To more deeply integrate diversity into JHSON’s delivery of nursing education, it infused CAST’s (2011) Universal Design for Learning (UDL) Guidelines into its curriculum. The UDL Guidelines advocate for an inclusive instructional approach by “minimiz[ing] barriers and maximiz[ing] learning for all students,” with the phrase “all students” referring to a diverse learning population with multiple needs and preferences.

This committee continues its work to expand the inclusive reach of our teaching and learning environment and practices. If you are interested in joining this important work, please reach out to JHSON Academic Affairs.

Teaching Inclusion

Following successful deployment of Safe Zone trainings at JHSON over the years, students across all programs started requesting that faculty integrate clinical topics specific to LGBTQ health and sexual health disparities into existing courses. In response to these requests, Athena Sherman, a Ronald E. McNair Scholar, Robert Wood Johnson Foundation Future of Nursing Scholar, Nurse Faculty Fellow Scholar, and then a newly minted School of Nursing PhD, sought to address the gap in LGBTQI-specific nursing content through assessing areas in the MSN (Entry into Nursing) program, as well as in the DNP Advanced Practice tracks for areas in which LGBTQI content could be integrated.

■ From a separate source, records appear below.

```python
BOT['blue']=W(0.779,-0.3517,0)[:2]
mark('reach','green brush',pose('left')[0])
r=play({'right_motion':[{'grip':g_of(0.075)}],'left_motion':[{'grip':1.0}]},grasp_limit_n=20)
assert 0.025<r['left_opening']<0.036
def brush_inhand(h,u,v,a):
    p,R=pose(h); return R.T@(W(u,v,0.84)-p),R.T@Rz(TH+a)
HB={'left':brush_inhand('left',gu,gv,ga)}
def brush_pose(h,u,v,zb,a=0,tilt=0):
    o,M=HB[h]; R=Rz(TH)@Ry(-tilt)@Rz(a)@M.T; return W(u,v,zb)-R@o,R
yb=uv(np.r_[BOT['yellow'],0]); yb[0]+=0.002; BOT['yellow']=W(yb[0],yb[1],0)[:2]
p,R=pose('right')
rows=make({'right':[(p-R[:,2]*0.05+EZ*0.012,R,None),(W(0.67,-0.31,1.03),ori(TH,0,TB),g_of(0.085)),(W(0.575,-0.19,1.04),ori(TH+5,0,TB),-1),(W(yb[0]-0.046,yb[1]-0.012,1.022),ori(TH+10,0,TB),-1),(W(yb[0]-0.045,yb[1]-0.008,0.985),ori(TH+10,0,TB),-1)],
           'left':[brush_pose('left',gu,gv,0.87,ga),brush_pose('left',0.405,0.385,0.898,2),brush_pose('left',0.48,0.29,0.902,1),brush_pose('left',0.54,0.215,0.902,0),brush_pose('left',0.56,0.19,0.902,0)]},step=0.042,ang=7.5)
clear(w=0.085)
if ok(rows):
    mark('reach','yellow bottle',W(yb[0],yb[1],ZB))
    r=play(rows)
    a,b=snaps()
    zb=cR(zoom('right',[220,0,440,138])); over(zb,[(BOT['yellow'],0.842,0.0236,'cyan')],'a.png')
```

Dr. Sherman, who uses the pronouns xe/they/she, convened a task force of interested faculty, staff, and students, to solicit support and ideas for specific content and best placement for content integration. As part of the Nurse Faculty Fellow Scholar award, Dr. Sherman (today an assistant professor at the Emory School of Nursing) worked with JHSON faculty and associate dean for diversity, equity and inclusion to integrate this important content into the MSN (Entry into Nursing) and DNP Advanced Practice Programs. Outcomes from this initiative include the development and deployment of an LGBTQI patient case study for the Chronic Health Alterations course; the compilation of LGBTQI health resources that were forwarded to the university-wide LGBTQ Life department and an abstract on the curriculum integration was accepted for a poster presentation at the 6th National LGBTQ Health Conference.